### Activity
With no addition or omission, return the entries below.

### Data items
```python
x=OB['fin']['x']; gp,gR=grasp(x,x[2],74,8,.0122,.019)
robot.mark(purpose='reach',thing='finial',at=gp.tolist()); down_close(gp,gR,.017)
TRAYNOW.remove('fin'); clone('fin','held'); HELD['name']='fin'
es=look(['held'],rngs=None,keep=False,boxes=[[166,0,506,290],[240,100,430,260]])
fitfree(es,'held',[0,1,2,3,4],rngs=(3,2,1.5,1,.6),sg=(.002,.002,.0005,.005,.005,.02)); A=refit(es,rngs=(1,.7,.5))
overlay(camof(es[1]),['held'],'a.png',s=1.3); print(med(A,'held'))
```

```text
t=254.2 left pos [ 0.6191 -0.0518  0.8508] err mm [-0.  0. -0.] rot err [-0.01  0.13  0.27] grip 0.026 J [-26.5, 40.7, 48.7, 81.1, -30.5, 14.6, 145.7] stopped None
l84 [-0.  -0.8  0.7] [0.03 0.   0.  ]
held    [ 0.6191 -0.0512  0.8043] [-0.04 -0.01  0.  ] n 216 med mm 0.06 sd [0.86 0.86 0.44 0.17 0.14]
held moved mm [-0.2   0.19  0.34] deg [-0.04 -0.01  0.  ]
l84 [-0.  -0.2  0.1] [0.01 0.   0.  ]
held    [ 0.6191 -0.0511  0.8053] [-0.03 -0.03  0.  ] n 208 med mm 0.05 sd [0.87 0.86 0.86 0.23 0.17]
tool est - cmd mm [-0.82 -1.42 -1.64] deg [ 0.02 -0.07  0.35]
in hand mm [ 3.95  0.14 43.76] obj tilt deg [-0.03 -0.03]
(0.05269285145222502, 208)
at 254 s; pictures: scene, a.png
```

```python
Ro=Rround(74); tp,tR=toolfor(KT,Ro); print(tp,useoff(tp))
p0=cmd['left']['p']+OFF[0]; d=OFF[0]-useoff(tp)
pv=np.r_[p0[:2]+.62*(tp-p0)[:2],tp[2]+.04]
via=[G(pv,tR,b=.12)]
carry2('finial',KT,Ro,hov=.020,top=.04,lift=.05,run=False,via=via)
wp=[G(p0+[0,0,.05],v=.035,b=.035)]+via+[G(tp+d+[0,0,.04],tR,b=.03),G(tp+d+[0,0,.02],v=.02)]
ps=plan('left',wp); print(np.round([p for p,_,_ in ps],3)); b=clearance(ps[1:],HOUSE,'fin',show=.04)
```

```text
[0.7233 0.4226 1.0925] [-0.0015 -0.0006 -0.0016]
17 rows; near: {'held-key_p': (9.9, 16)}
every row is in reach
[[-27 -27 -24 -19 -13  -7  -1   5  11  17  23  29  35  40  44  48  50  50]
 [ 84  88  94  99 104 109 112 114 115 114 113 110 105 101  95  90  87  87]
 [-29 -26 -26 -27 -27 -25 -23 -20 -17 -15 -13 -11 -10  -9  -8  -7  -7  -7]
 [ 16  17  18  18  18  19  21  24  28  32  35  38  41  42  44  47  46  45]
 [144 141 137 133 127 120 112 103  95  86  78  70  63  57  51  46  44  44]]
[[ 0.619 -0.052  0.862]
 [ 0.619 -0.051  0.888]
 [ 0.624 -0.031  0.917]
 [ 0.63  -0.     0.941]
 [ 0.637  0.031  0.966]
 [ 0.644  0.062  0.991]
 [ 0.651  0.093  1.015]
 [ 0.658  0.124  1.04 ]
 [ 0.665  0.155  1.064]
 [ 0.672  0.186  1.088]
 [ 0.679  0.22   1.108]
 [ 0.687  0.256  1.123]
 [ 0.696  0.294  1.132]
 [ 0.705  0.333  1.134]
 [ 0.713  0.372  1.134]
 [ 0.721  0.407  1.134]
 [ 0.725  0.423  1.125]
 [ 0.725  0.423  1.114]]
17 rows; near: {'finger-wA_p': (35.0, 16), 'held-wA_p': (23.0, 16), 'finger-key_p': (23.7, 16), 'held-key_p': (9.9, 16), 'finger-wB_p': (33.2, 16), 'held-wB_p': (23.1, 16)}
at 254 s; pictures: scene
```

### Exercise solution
```python
x=OB['fin']['x']; gp,gR=grasp(x,x[2],74,8,.0122,.019)
robot.mark(purpose='reach',thing='finial',at=gp.tolist()); down_close(gp,gR,.017)
TRAYNOW.remove('fin'); clone('fin','held'); HELD['name']='fin'
es=look(['held'],rngs=None,keep=False,boxes=[[166,0,506,290],[240,100,430,260]])
fitfree(es,'held',[0,1,2,3,4],rngs=(3,2,1.5,1,.6),sg=(.002,.002,.0005,.005,.005,.02)); A=refit(es,rngs=(1,.7,.5))
overlay(camof(es[1]),['held'],'a.png',s=1.3); print(med(A,'held'))
```

```text
t=254.2 left pos [ 0.6191 -0.0518  0.8508] err mm [-0.  0. -0.] rot err [-0.01  0.13  0.27] grip 0.026 J [-26.5, 40.7, 48.7, 81.1, -30.5, 14.6, 145.7] stopped None
l84 [-0.  -0.8  0.7] [0.03 0.   0.  ]
held    [ 0.6191 -0.0512  0.8043] [-0.04 -0.01  0.  ] n 216 med mm 0.06 sd [0.86 0.86 0.44 0.17 0.14]
held moved mm [-0.2   0.19  0.34] deg [-0.04 -0.01  0.  ]
l84 [-0.  -0.2  0.1] [0.01 0.   0.  ]
held    [ 0.6191 -0.0511  0.8053] [-0.03 -0.03  0.  ] n 208 med mm 0.05 sd [0.87 0.86 0.86 0.23 0.17]
tool est - cmd mm [-0.82 -1.42 -1.64] deg [ 0.02 -0.07  0.35]
in hand mm [ 3.95  0.14 43.76] obj tilt deg [-0.03 -0.03]
(0.05269285145222502, 208)
at 254 s; pictures: scene, a.png
```

```python
Ro=Rround(74); tp,tR=toolfor(KT,Ro); print(tp,useoff(tp))
p0=cmd['left']['p']+OFF[0]; d=OFF[0]-useoff(tp)
pv=np.r_[p0[:2]+.62*(tp-p0)[:2],tp[2]+.04]
via=[G(pv,tR,b=.12)]
carry2('finial',KT,Ro,hov=.020,top=.04,lift=.05,run=False,via=via)
wp=[G(p0+[0,0,.05],v=.035,b=.035)]+via+[G(tp+d+[0,0,.04],tR,b=.03),G(tp+d+[0,0,.02],v=.02)]
ps=plan('left',wp); print(np.round([p for p,_,_ in ps],3)); b=clearance(ps[1:],HOUSE,'fin',show=.04)
```

```text
[0.7233 0.4226 1.0925] [-0.0015 -0.0006 -0.0016]
17 rows; near: {'held-key_p': (9.9, 16)}
every row is in reach
[[-27 -27 -24 -19 -13  -7  -1   5  11  17  23  29  35  40  44  48  50  50]
 [ 84  88  94  99 104 109 112 114 115 114 113 110 105 101  95  90  87  87]
 [-29 -26 -26 -27 -27 -25 -23 -20 -17 -15 -13 -11 -10  -9  -8  -7  -7  -7]
 [ 16  17  18  18  18  19  21  24  28  32  35  38  41  42  44  47  46  45]
 [144 141 137 133 127 120 112 103  95  86  78  70  63  57  51  46  44  44]]
[[ 0.619 -0.052  0.862]
 [ 0.619 -0.051  0.888]
 [ 0.624 -0.031  0.917]
 [ 0.63  -0.     0.941]
 [ 0.637  0.031  0.966]
 [ 0.644  0.062  0.991]
 [ 0.651  0.093  1.015]
 [ 0.658  0.124  1.04 ]
 [ 0.665  0.155  1.064]
 [ 0.672  0.186  1.088]
 [ 0.679  0.22   1.108]
 [ 0.687  0.256  1.123]
 [ 0.696  0.294  1.132]
 [ 0.705  0.333  1.134]
 [ 0.713  0.372  1.134]
 [ 0.721  0.407  1.134]
 [ 0.725  0.423  1.125]
 [ 0.725  0.423  1.114]]
17 rows; near: {'finger-wA_p': (35.0, 16), 'held-wA_p': (23.0, 16), 'finger-key_p': (23.7, 16), 'held-key_p': (9.9, 16), 'finger-wB_p': (33.2, 16), 'held-wB_p': (23.1, 16)}
at 254 s; pictures: scene
```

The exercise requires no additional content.